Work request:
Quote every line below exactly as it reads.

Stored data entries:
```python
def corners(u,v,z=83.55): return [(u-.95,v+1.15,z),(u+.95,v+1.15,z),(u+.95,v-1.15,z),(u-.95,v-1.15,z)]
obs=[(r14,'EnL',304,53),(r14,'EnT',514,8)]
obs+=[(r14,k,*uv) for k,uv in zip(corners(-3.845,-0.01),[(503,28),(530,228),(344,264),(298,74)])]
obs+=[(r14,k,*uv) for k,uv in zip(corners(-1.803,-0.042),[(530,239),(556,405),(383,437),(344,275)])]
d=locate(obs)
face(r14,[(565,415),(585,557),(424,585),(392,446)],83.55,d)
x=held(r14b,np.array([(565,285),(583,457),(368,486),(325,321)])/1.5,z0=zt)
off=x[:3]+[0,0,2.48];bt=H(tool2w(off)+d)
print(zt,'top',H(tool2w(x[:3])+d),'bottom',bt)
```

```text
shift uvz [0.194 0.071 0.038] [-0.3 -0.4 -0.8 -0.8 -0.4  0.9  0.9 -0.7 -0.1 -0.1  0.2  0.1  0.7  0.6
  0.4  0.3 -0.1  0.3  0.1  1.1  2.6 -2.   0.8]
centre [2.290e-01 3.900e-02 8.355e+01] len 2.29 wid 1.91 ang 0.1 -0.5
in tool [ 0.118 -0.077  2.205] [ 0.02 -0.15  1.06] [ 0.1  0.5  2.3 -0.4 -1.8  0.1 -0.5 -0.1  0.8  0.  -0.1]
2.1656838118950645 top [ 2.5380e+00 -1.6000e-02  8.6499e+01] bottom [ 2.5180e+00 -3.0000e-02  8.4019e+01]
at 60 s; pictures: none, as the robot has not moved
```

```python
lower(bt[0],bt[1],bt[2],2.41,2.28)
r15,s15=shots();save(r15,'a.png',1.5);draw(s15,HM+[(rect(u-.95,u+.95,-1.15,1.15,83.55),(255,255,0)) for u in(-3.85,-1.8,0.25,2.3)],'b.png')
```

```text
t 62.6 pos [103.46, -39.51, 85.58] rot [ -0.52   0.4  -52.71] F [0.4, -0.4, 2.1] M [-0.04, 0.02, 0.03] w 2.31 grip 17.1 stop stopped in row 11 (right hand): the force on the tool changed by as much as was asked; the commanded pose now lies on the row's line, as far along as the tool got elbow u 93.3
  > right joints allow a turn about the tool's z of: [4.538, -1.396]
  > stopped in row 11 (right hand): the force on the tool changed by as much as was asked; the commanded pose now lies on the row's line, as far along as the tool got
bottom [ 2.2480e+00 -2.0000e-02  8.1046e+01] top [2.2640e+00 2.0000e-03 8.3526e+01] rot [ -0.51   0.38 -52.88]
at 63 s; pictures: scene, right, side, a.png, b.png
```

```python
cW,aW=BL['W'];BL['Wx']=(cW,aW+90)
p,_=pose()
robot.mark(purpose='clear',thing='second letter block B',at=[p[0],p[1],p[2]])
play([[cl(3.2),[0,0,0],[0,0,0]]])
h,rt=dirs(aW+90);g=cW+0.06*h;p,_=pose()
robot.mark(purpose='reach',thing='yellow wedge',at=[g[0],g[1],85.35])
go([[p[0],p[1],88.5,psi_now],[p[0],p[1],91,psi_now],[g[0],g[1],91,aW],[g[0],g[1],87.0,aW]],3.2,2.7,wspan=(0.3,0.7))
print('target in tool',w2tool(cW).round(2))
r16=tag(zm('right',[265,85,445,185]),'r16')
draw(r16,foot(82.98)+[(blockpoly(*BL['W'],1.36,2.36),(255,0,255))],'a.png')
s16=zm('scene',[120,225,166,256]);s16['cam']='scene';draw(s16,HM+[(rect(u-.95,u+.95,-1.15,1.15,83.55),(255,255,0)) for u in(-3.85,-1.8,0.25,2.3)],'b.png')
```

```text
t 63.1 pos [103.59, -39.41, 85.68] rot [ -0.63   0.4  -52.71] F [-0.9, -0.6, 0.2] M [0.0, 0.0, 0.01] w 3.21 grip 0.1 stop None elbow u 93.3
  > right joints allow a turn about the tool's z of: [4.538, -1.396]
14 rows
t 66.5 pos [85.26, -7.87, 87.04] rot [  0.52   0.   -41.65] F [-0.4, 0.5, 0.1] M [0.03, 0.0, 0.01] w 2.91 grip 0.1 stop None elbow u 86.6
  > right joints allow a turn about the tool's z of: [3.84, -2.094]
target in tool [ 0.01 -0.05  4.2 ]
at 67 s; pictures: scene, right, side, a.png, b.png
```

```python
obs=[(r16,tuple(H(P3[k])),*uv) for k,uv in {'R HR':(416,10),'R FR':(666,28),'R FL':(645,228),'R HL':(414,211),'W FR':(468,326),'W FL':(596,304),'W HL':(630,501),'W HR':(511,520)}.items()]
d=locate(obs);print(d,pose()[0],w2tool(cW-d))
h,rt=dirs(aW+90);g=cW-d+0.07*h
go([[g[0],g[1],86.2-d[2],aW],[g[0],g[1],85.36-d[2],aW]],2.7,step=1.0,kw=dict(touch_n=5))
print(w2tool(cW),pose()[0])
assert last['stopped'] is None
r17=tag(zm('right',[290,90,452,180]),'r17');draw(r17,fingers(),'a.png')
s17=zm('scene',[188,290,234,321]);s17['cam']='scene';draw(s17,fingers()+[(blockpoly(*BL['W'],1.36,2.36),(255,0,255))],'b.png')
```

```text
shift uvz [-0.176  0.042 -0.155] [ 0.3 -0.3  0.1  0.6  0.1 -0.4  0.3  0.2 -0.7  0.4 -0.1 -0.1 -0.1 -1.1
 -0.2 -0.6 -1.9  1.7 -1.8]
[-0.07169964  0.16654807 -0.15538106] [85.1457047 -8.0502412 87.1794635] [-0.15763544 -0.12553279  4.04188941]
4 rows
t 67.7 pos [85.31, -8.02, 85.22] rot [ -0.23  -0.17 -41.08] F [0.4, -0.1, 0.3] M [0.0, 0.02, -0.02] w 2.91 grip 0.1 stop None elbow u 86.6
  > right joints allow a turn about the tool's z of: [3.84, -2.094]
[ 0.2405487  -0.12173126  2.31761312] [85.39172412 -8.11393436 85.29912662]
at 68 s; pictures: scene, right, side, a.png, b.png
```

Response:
```python
def corners(u,v,z=83.55): return [(u-.95,v+1.15,z),(u+.95,v+1.15,z),(u+.95,v-1.15,z),(u-.95,v-1.15,z)]
obs=[(r14,'EnL',304,53),(r14,'EnT',514,8)]
obs+=[(r14,k,*uv) for k,uv in zip(corners(-3.845,-0.01),[(503,28),(530,228),(344,264),(298,74)])]
obs+=[(r14,k,*uv) for k,uv in zip(corners(-1.803,-0.042),[(530,239),(556,405),(383,437),(344,275)])]
d=locate(obs)
face(r14,[(565,415),(585,557),(424,585),(392,446)],83.55,d)
x=held(r14b,np.array([(565,285),(583,457),(368,486),(325,321)])/1.5,z0=zt)
off=x[:3]+[0,0,2.48];bt=H(tool2w(off)+d)
print(zt,'top',H(tool2w(x[:3])+d),'bottom',bt)
```

```text
shift uvz [0.194 0.071 0.038] [-0.3 -0.4 -0.8 -0.8 -0.4  0.9  0.9 -0.7 -0.1 -0.1  0.2  0.1  0.7  0.6
  0.4  0.3 -0.1  0.3  0.1  1.1  2.6 -2.   0.8]
centre [2.290e-01 3.900e-02 8.355e+01] len 2.29 wid 1.91 ang 0.1 -0.5
in tool [ 0.118 -0.077  2.205] [ 0.02 -0.15  1.06] [ 0.1  0.5  2.3 -0.4 -1.8  0.1 -0.5 -0.1  0.8  0.  -0.1]
2.1656838118950645 top [ 2.5380e+00 -1.6000e-02  8.6499e+01] bottom [ 2.5180e+00 -3.0000e-02  8.4019e+01]
at 60 s; pictures: none, as the robot has not moved
```

```python
lower(bt[0],bt[1],bt[2],2.41,2.28)
r15,s15=shots();save(r15,'a.png',1.5);draw(s15,HM+[(rect(u-.95,u+.95,-1.15,1.15,83.55),(255,255,0)) for u in(-3.85,-1.8,0.25,2.3)],'b.png')
```

```text
t 62.6 pos [103.46, -39.51, 85.58] rot [ -0.52   0.4  -52.71] F [0.4, -0.4, 2.1] M [-0.04, 0.02, 0.03] w 2.31 grip 17.1 stop stopped in row 11 (right hand): the force on the tool changed by as much as was asked; the commanded pose now lies on the row's line, as far along as the tool got elbow u 93.3
  > right joints allow a turn about the tool's z of: [4.538, -1.396]
  > stopped in row 11 (right hand): the force on the tool changed by as much as was asked; the commanded pose now lies on the row's line, as far along as the tool got
bottom [ 2.2480e+00 -2.0000e-02  8.1046e+01] top [2.2640e+00 2.0000e-03 8.3526e+01] rot [ -0.51   0.38 -52.88]
at 63 s; pictures: scene, right, side, a.png, b.png
```

```python
cW,aW=BL['W'];BL['Wx']=(cW,aW+90)
p,_=pose()
robot.mark(purpose='clear',thing='second letter block B',at=[p[0],p[1],p[2]])
play([[cl(3.2),[0,0,0],[0,0,0]]])
h,rt=dirs(aW+90);g=cW+0.06*h;p,_=pose()
robot.mark(purpose='reach',thing='yellow wedge',at=[g[0],g[1],85.35])
go([[p[0],p[1],88.5,psi_now],[p[0],p[1],91,psi_now],[g[0],g[1],91,aW],[g[0],g[1],87.0,aW]],3.2,2.7,wspan=(0.3,0.7))
print('target in tool',w2tool(cW).round(2))
r16=tag(zm('right',[265,85,445,185]),'r16')
draw(r16,foot(82.98)+[(blockpoly(*BL['W'],1.36,2.36),(255,0,255))],'a.png')
s16=zm('scene',[120,225,166,256]);s16['cam']='scene';draw(s16,HM+[(rect(u-.95,u+.95,-1.15,1.15,83.55),(255,255,0)) for u in(-3.85,-1.8,0.25,2.3)],'b.png')
```

```text
t 63.1 pos [103.59, -39.41, 85.68] rot [ -0.63   0.4  -52.71] F [-0.9, -0.6, 0.2] M [0.0, 0.0, 0.01] w 3.21 grip 0.1 stop None elbow u 93.3
  > right joints allow a turn about the tool's z of: [4.538, -1.396]
14 rows
t 66.5 pos [85.26, -7.87, 87.04] rot [  0.52   0.   -41.65] F [-0.4, 0.5, 0.1] M [0.03, 0.0, 0.01] w 2.91 grip 0.1 stop None elbow u 86.6
  > right joints allow a turn about the tool's z of: [3.84, -2.094]
target in tool [ 0.01 -0.05  4.2 ]
at 67 s; pictures: scene, right, side, a.png, b.png
```

```python
obs=[(r16,tuple(H(P3[k])),*uv) for k,uv in {'R HR':(416,10),'R FR':(666,28),'R FL':(645,228),'R HL':(414,211),'W FR':(468,326),'W FL':(596,304),'W HL':(630,501),'W HR':(511,520)}.items()]
d=locate(obs);print(d,pose()[0],w2tool(cW-d))
h,rt=dirs(aW+90);g=cW-d+0.07*h
go([[g[0],g[1],86.2-d[2],aW],[g[0],g[1],85.36-d[2],aW]],2.7,step=1.0,kw=dict(touch_n=5))
print(w2tool(cW),pose()[0])
assert last['stopped'] is None
r17=tag(zm('right',[290,90,452,180]),'r17');draw(r17,fingers(),'a.png')
s17=zm('scene',[188,290,234,321]);s17['cam']='scene';draw(s17,fingers()+[(blockpoly(*BL['W'],1.36,2.36),(255,0,255))],'b.png')
```

```text
shift uvz [-0.176  0.042 -0.155] [ 0.3 -0.3  0.1  0.6  0.1 -0.4  0.3  0.2 -0.7  0.4 -0.1 -0.1 -0.1 -1.1
 -0.2 -0.6 -1.9  1.7 -1.8]
[-0.07169964  0.16654807 -0.15538106] [85.1457047 -8.0502412 87.1794635] [-0.15763544 -0.12553279  4.04188941]
4 rows
t 67.7 pos [85.31, -8.02, 85.22] rot [ -0.23  -0.17 -41.08] F [0.4, -0.1, 0.3] M [0.0, 0.02, -0.02] w 2.91 grip 0.1 stop None elbow u 86.6
  > right joints allow a turn about the tool's z of: [3.84, -2.094]
[ 0.2405487  -0.12173126  2.31761312] [85.39172412 -8.11393436 85.29912662]
at 68 s; pictures: scene, right, side, a.png, b.png
```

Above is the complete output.